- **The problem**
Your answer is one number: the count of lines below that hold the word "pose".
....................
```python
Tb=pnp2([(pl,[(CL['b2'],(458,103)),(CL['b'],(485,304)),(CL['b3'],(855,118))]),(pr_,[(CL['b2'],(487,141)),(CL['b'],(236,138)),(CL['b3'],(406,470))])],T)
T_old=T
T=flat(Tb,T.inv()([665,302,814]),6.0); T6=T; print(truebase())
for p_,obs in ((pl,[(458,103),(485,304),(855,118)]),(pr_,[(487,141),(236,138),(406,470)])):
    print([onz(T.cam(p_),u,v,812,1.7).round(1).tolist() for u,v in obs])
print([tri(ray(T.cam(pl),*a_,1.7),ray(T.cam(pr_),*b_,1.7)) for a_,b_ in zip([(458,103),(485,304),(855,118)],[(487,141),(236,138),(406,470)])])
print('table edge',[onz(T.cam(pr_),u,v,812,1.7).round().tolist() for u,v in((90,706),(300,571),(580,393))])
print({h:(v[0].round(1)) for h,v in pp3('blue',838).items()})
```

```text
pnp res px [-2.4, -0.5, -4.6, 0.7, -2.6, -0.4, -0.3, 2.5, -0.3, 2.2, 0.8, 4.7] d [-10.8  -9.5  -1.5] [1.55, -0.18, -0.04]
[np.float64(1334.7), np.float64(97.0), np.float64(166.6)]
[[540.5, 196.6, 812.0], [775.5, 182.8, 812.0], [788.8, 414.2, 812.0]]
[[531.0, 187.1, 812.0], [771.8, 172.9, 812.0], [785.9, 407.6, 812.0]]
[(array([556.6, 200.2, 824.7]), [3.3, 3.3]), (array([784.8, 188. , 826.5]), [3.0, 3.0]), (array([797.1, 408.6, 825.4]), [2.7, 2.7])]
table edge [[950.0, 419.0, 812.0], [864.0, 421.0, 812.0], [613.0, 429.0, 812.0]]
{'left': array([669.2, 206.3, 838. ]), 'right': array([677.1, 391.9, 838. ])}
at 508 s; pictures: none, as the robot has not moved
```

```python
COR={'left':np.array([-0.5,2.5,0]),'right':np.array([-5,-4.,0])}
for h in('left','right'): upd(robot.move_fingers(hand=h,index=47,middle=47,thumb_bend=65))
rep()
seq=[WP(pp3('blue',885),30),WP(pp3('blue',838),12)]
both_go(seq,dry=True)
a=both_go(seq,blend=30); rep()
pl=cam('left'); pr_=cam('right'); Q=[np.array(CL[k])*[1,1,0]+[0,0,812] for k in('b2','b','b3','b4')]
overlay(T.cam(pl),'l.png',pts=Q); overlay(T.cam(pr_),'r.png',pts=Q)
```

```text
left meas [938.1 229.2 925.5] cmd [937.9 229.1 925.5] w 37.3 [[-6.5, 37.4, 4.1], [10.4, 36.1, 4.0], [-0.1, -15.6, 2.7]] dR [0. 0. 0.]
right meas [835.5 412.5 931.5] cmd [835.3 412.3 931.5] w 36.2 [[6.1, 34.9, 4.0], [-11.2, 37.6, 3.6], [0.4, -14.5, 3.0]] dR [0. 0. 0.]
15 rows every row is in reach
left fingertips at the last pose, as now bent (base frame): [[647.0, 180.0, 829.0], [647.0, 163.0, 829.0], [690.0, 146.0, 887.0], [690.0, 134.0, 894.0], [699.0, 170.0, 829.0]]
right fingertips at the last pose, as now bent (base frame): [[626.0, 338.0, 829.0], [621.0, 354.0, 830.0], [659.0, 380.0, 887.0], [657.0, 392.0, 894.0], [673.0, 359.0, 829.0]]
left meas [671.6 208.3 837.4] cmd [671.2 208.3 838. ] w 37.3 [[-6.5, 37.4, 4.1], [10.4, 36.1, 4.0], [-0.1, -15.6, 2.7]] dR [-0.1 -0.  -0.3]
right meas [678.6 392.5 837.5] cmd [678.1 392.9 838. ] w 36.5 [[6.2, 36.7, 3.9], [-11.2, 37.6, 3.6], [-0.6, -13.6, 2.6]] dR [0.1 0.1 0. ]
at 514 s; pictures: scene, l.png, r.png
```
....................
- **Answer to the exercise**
2